In some parts of the world, acts as simple as composting can effectively lessen the spread of antibiotic-resistant pathogens, one WSU researcher said.

Douglass Call, a professor and researcher in the Paul G. Allen School of Global Animal Health, specializes in the study of antibiotic resistance, particularly from an ecological standpoint.

According to the Center for Disease Control (CDC), 23,000 people die every year from antibiotic resistant infections in the United States. Call approaches this issue, but addresses it in the developing world.
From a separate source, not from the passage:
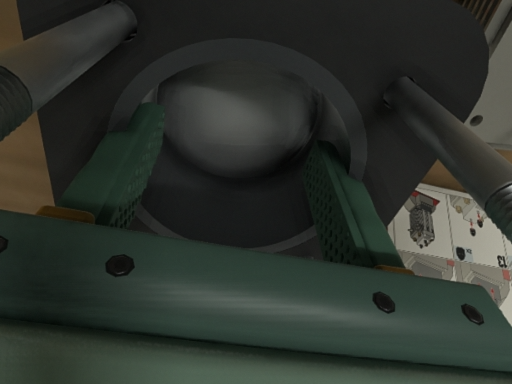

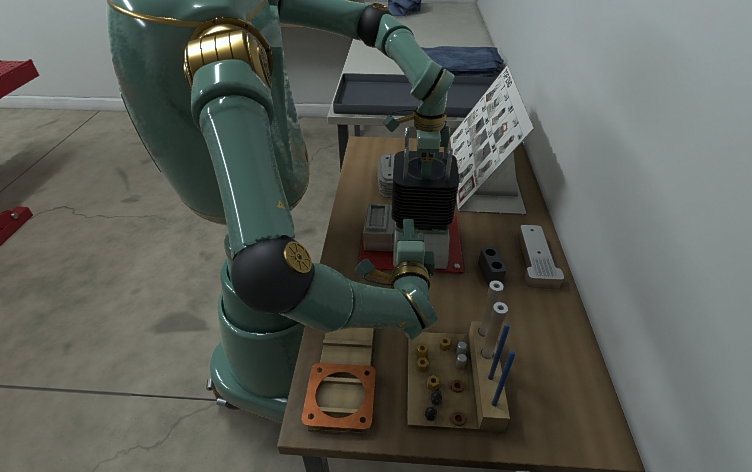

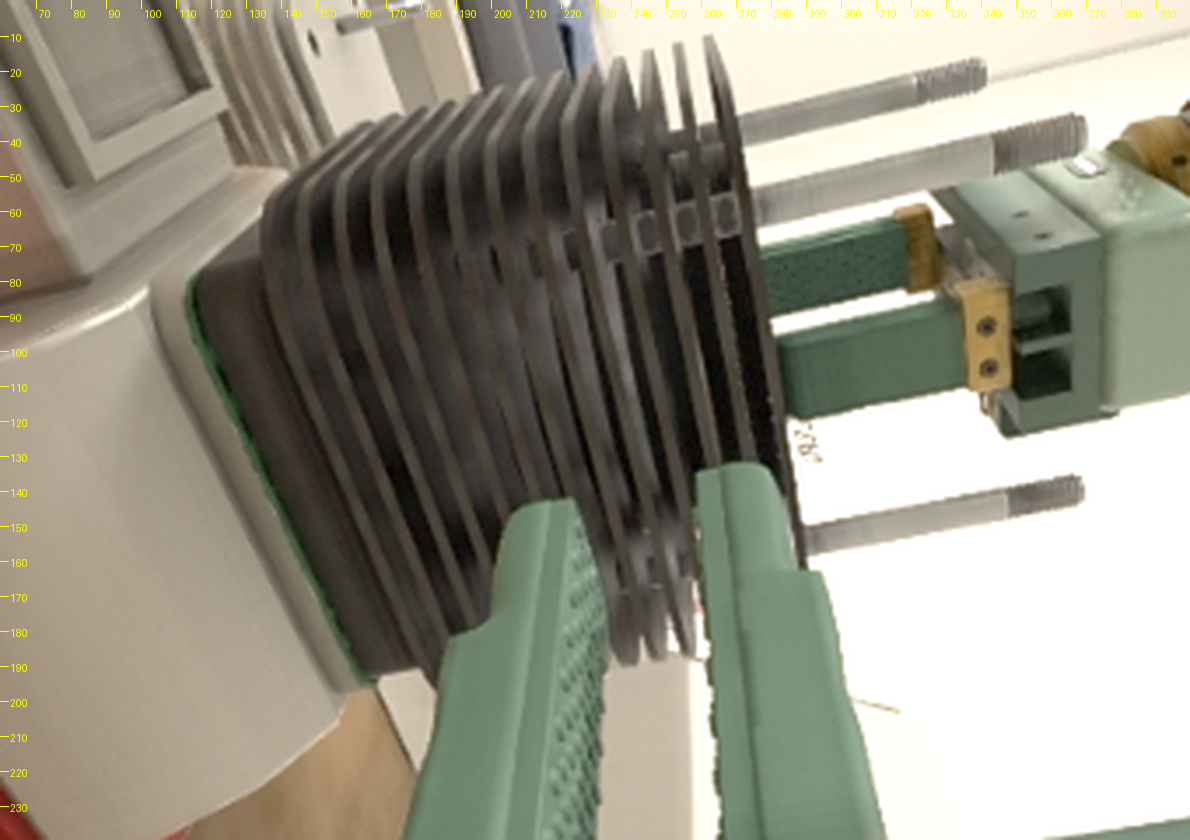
He is currently in Tanzania studying the impact antibiotic resistance has there, and is starting more work in Kenya.

Part of his research involves studying the connectivity between livestock and people, which allows diseases to spread.

“The healthier you keep people’s livestock has a huge impact on the health of the family,” Call said. “Healthy animals lead to healthy people.”
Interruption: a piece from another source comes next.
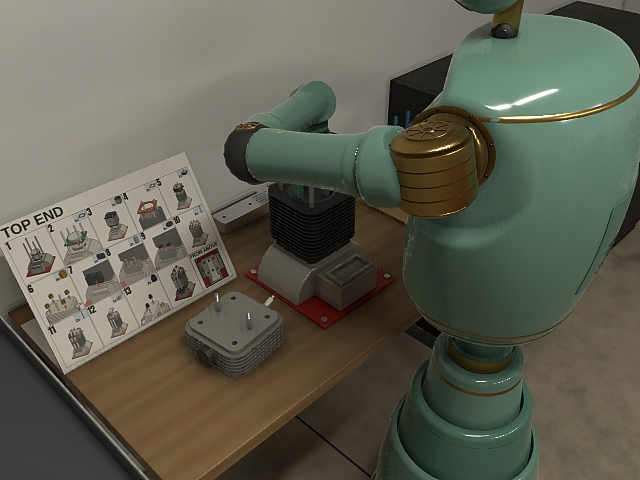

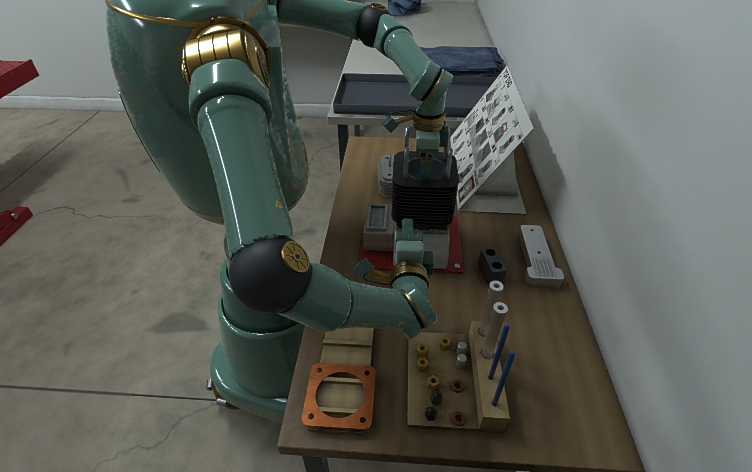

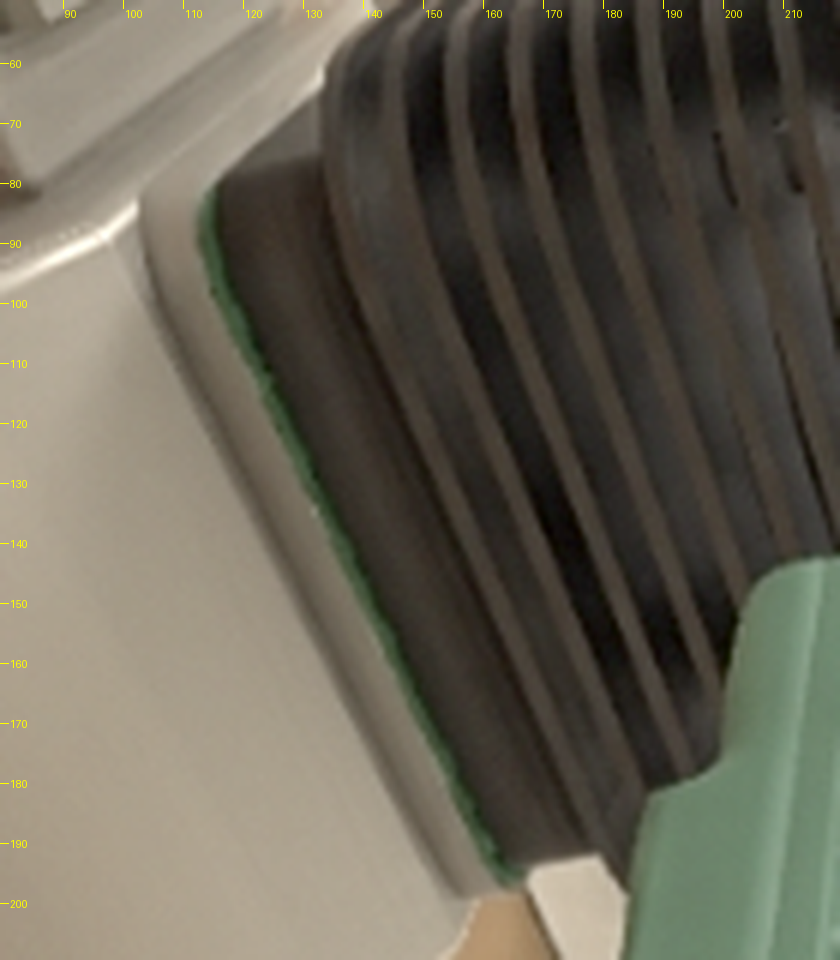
He said the way people live in America is separate from what they eat. However, he said this is not the case in all parts of the world.

“People are so closely connected to their food and water supplies,” Call said about people of Tanzania. “It’s a daily question for them.”
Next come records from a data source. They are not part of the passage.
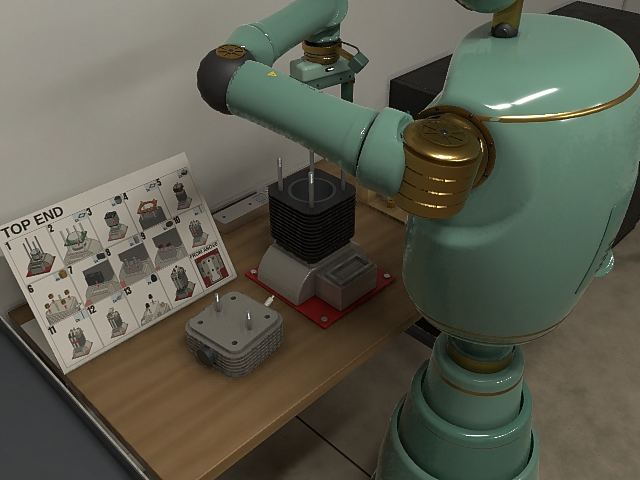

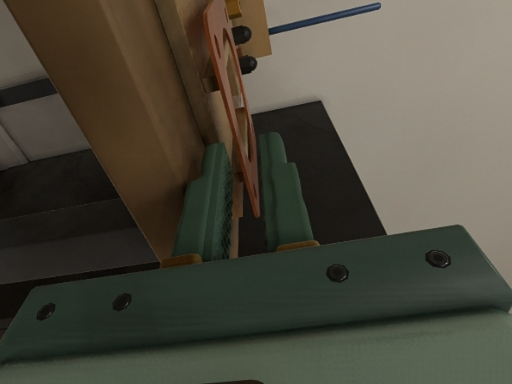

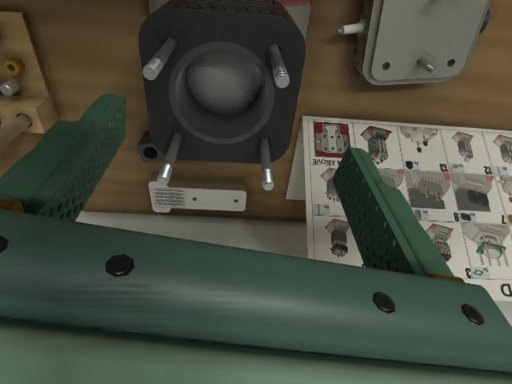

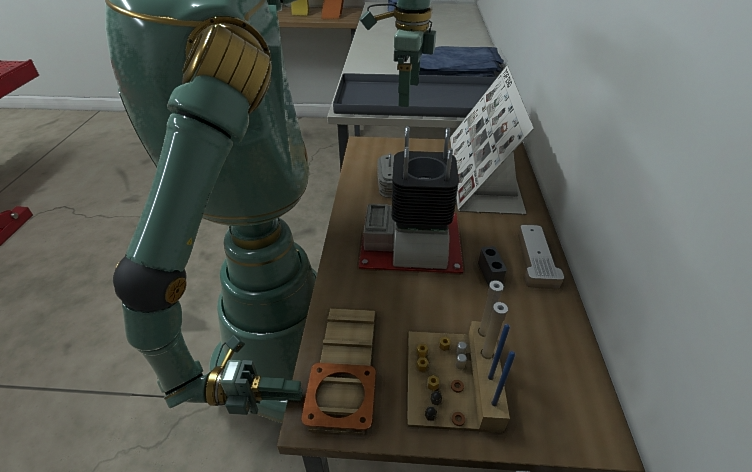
To understand this relationship, one must understand human behavior, he said. This is part of his work in Tanzania as Call will work with a team and a translator to interview Tanzanian families. So far, he and his team have interviewed about 200 households.

He described the population he worked with as nice, generous and very curious. He said they often get a reverse interview where the people question them.

During the interviews, he inquires about their recent health and tries to understand how they make decisions regarding health. He asks whether they prefer taking antibiotics or using indigenous healing methods when they are ill.

Antibiotic resistance is by no means a problem contained to places where animals and humans live in close quarters with each other, he said. The problems can spread quickly through food and people.

People give antibiotics to their farm animals for several reasons, he said. One, called a prophylactic, is giving an animal antibiotic in anticipation of disease. Another reason is a therapeutic use to treat disease. A third and more controversial reason is for use as a growth promoter. Drugs in the food supply seem to cause animals to grow better, at least on a poorly run farm, Call said.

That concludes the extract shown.